Estos ‘new richs’ llegan y han llegado al basket y lo ven como una inversión, en donde ponen a correr un capital y a largo y corto plazo esperan recibir ganancias.
Monrozeau, los Bermúdez, Angelo Medina, Peter Rivera, Daddy Yankee, entre otros, manejan grandes sumas de dinero que les dejan sus respectivos negocios y el basket es uno de ellos, y son además quienes pagarán el sueldo de Beltrán, por lo que, al igual que le hicieron a Felo Rivera, el pasado presidente del BSN, lo ven como un empleado más.
En el pasado tan pronto Felo quiso manejar el organismo con solamente su voz y voto, anteponiendo los intereses del BSN por encima de los intereses particulares de cada equipo y sus dueños, comenzó a cavar su propia fosa. Sus días ya estaban contados.
En la mente de la mayoría de los apoderados, no era justo ni balanceado, que siendo ellos quienes ponían los billetes de su propio bolsillo y se quemaban las pestañas administrando el equipo, que Felo tomara decisiones sin contar con ellos.
El reto de Beltrán, a partir del 28 de enero del 2009, no es llevar tal o más cantidad de fanáticos a las canchas por encima de los que fueron en el 2008, no será conseguir un millón de dólares para levantar unas arcas que casi tocan fondo en una liga que podría enfrentar problemas de demandas en los Tribunales relacionadas con un alegado incumplimiento de contrato con una firma de uniformes deportivos de Estados Unidos.

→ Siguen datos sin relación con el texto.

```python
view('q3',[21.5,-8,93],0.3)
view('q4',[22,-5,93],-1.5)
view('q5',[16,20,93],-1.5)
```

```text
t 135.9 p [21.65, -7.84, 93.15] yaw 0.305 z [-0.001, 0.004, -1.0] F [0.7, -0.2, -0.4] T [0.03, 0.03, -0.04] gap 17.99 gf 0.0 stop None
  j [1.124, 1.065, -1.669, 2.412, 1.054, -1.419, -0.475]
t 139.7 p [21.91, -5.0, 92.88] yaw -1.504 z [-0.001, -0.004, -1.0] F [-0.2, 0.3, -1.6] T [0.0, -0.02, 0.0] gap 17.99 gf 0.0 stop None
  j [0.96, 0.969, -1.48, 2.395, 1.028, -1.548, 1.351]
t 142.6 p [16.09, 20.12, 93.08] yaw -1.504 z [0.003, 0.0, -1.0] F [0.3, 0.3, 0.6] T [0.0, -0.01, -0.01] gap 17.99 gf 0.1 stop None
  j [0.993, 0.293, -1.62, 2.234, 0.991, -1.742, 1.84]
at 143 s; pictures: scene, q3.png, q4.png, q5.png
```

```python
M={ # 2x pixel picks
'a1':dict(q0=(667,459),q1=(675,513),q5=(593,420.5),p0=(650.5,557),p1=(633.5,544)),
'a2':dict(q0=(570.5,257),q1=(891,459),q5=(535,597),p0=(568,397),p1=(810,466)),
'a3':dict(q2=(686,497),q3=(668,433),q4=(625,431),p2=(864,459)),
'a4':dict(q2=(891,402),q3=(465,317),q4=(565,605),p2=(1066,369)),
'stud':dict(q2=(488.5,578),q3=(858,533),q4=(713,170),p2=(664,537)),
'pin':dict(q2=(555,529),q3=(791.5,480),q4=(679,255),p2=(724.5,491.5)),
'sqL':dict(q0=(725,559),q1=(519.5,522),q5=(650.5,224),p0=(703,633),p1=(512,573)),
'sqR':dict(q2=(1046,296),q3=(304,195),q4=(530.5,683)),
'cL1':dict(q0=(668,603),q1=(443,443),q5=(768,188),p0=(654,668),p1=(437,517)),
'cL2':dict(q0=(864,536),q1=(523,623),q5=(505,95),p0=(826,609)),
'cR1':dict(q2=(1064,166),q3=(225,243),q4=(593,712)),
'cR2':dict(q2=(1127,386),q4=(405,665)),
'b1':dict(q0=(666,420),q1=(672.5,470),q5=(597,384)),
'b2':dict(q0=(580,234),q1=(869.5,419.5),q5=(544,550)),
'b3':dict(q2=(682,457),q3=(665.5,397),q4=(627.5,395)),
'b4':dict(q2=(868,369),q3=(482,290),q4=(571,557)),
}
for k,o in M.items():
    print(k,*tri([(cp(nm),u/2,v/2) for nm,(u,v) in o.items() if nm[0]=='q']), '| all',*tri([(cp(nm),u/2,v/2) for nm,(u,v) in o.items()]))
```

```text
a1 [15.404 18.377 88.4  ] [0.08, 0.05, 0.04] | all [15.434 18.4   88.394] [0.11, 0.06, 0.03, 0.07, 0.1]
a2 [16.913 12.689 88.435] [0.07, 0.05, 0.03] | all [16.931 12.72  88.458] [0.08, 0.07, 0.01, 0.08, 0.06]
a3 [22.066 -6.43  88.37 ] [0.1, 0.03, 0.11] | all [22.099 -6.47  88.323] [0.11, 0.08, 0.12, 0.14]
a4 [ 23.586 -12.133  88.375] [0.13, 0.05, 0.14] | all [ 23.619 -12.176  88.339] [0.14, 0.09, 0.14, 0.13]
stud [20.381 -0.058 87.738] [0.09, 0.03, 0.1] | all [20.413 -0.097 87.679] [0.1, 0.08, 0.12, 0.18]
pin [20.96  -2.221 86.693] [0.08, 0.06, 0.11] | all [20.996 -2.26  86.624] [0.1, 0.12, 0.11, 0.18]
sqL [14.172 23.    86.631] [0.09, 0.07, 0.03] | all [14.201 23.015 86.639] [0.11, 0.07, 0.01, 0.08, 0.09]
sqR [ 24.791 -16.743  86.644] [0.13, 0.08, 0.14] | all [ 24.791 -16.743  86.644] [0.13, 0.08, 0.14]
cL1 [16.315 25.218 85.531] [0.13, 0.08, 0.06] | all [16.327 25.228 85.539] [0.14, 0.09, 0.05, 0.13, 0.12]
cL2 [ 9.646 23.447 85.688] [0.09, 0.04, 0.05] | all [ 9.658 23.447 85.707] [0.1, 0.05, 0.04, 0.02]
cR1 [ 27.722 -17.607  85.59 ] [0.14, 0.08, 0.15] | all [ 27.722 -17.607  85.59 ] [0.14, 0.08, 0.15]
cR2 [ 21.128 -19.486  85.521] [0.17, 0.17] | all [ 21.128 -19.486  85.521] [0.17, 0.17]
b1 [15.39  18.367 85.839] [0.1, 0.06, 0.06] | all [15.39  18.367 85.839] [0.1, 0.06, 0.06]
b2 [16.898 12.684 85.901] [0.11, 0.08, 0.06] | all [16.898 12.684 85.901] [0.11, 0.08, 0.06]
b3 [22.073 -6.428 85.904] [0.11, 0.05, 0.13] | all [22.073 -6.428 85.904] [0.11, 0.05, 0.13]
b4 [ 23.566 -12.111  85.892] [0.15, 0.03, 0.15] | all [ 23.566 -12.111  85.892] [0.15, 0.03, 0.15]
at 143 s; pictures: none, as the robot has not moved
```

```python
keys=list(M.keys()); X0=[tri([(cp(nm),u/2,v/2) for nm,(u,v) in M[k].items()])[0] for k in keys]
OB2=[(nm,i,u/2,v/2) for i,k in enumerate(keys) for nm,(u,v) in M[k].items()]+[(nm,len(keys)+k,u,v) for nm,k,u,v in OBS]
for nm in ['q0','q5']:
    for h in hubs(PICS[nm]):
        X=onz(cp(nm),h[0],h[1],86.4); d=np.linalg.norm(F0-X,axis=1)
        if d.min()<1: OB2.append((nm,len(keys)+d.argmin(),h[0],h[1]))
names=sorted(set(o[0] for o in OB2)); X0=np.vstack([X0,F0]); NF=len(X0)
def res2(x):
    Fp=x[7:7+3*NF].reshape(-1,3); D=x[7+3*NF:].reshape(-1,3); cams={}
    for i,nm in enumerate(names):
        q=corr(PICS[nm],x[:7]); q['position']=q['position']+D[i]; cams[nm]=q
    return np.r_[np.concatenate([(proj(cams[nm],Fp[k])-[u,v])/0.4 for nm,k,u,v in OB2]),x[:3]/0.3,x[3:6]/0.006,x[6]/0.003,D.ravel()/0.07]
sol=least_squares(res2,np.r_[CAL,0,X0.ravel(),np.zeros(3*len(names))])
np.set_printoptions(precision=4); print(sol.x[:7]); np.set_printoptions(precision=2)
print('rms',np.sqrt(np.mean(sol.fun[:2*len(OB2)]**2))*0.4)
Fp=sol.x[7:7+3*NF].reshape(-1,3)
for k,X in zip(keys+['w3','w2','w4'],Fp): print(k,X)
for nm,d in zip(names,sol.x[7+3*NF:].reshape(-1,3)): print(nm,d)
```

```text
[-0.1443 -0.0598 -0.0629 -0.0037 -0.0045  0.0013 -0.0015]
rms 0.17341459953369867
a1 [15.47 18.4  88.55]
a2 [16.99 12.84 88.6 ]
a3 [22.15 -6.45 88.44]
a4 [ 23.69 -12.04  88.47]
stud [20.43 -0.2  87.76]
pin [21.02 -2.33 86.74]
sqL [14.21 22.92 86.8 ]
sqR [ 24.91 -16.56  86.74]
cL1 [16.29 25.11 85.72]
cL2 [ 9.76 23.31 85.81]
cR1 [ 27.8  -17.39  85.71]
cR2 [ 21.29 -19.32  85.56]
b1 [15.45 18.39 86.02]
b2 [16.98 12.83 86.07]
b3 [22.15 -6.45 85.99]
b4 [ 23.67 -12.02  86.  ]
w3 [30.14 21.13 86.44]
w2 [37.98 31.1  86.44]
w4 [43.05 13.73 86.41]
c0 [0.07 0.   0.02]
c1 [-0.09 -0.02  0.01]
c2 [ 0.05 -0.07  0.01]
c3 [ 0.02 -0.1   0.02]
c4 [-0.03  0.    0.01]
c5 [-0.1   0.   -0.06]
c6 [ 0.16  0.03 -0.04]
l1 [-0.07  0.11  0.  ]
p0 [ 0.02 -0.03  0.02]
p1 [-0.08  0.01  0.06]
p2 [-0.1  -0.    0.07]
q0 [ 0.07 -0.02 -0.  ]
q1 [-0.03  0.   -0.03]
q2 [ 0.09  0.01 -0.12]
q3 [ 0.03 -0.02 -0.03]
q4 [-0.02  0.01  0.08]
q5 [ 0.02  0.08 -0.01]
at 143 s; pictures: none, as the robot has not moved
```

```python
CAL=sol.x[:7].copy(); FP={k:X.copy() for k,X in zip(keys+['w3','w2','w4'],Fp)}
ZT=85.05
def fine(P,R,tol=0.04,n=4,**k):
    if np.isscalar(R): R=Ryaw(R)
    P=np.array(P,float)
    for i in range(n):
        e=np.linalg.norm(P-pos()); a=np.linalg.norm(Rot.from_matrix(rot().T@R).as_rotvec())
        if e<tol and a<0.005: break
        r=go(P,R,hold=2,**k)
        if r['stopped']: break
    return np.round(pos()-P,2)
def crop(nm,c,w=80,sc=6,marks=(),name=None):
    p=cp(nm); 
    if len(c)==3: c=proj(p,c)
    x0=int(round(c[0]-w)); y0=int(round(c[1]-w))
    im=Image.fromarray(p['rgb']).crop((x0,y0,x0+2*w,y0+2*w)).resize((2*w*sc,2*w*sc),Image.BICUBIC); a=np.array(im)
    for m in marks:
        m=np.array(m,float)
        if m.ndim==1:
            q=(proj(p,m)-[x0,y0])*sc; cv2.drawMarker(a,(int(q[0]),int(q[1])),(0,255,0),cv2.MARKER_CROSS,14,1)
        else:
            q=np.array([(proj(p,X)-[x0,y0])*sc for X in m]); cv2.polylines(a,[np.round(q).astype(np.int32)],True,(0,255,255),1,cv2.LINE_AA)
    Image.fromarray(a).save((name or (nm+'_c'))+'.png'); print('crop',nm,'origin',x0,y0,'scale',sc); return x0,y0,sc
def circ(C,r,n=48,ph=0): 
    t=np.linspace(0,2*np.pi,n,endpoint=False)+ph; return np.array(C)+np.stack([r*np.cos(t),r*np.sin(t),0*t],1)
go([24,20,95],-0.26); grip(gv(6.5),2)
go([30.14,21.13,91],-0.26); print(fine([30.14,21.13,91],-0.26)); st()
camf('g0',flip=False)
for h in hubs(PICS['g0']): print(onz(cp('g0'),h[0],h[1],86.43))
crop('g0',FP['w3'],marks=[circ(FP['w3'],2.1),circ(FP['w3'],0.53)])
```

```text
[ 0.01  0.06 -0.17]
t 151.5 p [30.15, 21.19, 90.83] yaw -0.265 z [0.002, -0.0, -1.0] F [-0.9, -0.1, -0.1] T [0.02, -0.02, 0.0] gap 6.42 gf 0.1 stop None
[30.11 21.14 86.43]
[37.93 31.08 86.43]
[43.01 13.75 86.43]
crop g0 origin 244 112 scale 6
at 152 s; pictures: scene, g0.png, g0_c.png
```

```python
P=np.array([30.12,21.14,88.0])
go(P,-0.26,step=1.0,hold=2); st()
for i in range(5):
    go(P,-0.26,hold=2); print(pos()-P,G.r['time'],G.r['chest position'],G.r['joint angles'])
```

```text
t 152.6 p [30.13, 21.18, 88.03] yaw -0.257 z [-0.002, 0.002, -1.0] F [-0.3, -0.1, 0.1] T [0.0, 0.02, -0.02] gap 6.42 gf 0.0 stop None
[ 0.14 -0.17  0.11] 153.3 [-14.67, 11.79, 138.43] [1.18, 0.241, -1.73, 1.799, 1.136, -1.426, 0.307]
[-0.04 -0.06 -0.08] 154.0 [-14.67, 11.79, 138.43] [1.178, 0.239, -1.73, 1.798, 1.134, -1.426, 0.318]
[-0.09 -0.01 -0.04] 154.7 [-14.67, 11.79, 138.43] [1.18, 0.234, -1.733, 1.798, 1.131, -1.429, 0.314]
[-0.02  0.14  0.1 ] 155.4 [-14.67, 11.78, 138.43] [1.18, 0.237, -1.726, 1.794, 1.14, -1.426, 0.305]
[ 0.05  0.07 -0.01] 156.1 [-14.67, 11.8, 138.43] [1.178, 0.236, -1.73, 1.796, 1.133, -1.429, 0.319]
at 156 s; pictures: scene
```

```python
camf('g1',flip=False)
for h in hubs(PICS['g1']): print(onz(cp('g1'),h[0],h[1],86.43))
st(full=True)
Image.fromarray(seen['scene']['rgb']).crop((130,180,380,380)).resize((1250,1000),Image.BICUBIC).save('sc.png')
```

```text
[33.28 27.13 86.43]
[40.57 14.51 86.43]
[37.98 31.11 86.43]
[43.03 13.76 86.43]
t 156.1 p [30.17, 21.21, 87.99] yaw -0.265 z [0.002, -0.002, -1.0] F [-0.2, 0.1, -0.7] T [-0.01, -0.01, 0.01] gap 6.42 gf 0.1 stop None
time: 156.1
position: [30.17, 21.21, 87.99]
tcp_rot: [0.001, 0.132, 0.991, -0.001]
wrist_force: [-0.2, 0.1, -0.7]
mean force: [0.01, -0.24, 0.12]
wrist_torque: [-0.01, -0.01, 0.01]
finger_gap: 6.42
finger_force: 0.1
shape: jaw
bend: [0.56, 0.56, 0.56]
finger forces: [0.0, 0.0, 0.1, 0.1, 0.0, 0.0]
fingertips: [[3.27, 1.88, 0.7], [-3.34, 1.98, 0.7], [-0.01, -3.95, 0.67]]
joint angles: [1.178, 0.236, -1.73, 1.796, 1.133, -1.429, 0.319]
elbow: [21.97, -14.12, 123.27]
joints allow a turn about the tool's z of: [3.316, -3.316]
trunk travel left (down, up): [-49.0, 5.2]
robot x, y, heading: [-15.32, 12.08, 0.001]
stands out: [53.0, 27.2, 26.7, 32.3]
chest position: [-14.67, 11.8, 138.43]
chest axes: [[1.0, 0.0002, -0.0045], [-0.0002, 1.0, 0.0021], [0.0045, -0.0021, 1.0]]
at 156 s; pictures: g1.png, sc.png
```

El mayor reto de Beltrán será manejar con mano dura y salir a flote contra el grupo de los apoderados que componen la Junta de Directores del BSN y sus gustos particulares.
Después de todo, ellos serán sus amigos y aliados, pero tendrán la capacidad para convertirse además en sus enemigos.
Y sepa usted que no es fácil administrar y planificar todos a una y querer remar con el bote para el mismo lado, cuando se ‘duerme con el enemigo’.